We’ve recently been considering the field of linguistics more at ContactEngine: what it is, why we should care, and how we can use it to our advantage. I talked briefly in my previous post about the way language is medium-dependent and context-dependent – it varies hugely, depending on a limitless number of factors. I’m sure I’ll go into this more in the future, as the field is vast and exciting. For now, the part I want to focus on, because it’s something on which we rely so completely at ContactEngine, is the relatively new but fast-growing area of human-computer interaction (HCI), and how this relates to linguistics.
The services we provide at ContactEngine are based fundamentally on communications between humans and computers. We want to make our customer journeys smooth and streamlined, but we conduct thousands – hundreds of thousands! – of journeys every day. The sheer number of customers we engage in conversation with necessarily means these have to be managed automatically by sophisticated software.
There’s a great deal of literature in the field of HCI about the design of programmes and interfaces for maximum usability and functionality, so that humans can best interact with them. I’m going to leave that topic to the professional nerds (thank you nerds, you do great work). Instead, the area I’m looking at is the part most relevant here: the linguistic interactions between ContactEngine’s computer-managed communications and our human customers.
In order to create perfect customer journeys, we want customers firstly to respond to our messages – by voice, text, email, or any other way – and secondly to give the responses we want. Take, for example, the medium of text messaging. I’ve been analysing various responses from our journeys, which might, for example, ask customers to confirm they can keep their appointment or set a date for a new one. At the moment, our messages include prescribed answers, to make it clear what response we’re after, for example: “reply YES if you can make the appointment or NEW to reschedule”. These, and any similar responses, are easily processed by our AI system, so the whole process can be automated.
The interesting part, I’ve found, isn’t when this functions perfectly – people obediently reply as requested, the system flows smoothly, and there’s no further need for communication. Wonderful though this is for business purposes, more notable for me are the occasional messages that wildly deviate from the prescribed responses, to the extent that our AI system can’t understand them at all.
Here are some examples:
I love responses like these. The extra information, although often far more than we really need or want, is delightful – it provides a brief, charming window into a person’s life, with details that make them so human. Instead of merely stating that they’ll be available from 10.45, the person in 1) explains why: they’ll be at church! Instead of just asking to reschedule, the person in 2) writes an excitable message explaining the request – you can feel their love for their mother in every exclamation mark. Instead of simply replying NO to show they are not interested – look how lovely the person in 3) is!
Back to the point though: the takeaway message here is that people are writing back to our automated system as though they are writing to a human. It seems very likely that in many cases, people aren’t actually aware that they are interacting with a computer at all.
This has a nuanced impact in terms of creating our messages. As part of our linguistic analysis, we’ve been considering how to write messages in order to get the best response by looking into, for example, optimum levels of friendliness, politeness and formality.
However, we also have to consider this in terms of HCI. How human-like or computer-like do we want our messages to be? If we’re too friendly and informal, will people be more likely to think they are texting a person rather than a computer and provide loads of extra info we don’t need and can’t parse? If we’re overly formulaic and abrupt, thus making it obvious our messages are automated, are people going to be less likely to respond? Perhaps there’s a trade-off between getting a high response rate but rambling messages, and getting good, formulaic responses but fewer of them.
To move this discussion from the hypothetical to the provable, we’re continuously conducting linguistic testing on ContactEngine’s customer journeys. This testing will help us understand the impact of HCI and as such, identify an optimum level of human-ness for our journeys. Then we can tailor journeys linguistically to improve the process for our customers and ourselves.

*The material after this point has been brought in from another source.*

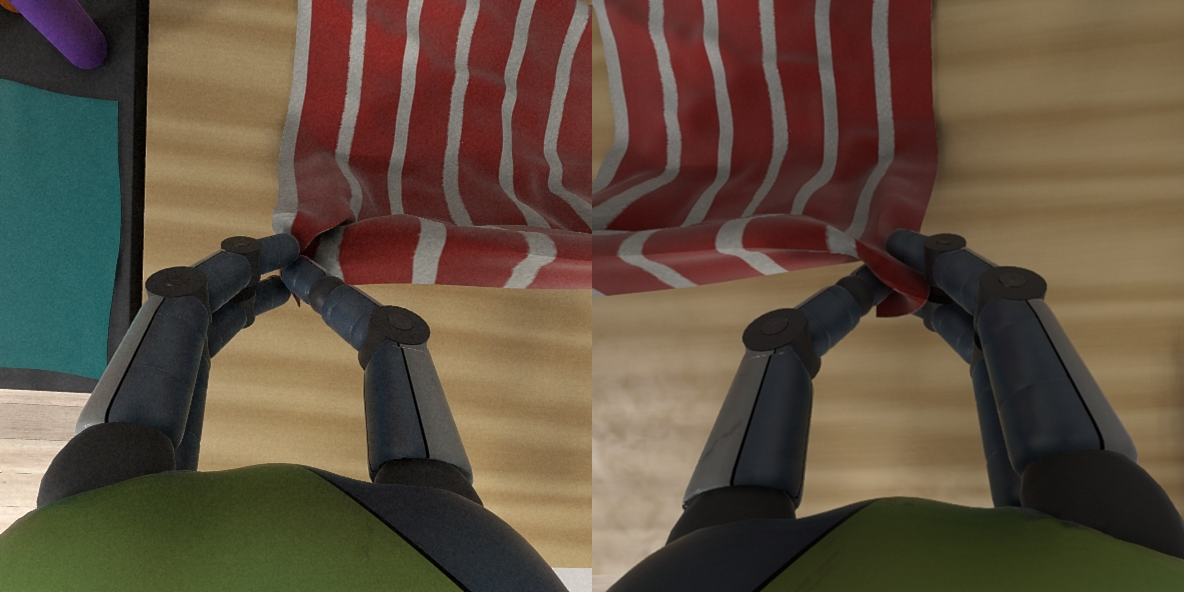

In general, this new boundary between human- and computer-interaction is something we have to think about as technology becomes ever more advanced. But leaving aside for a moment the complex area of the ethics of ‘intelligent’ technology (a blog post for another day), the question we’re asking is this: how are we, as humans, responding to automated computer systems, and how can we, as a business, use this carefully, responsibly and to our advantage?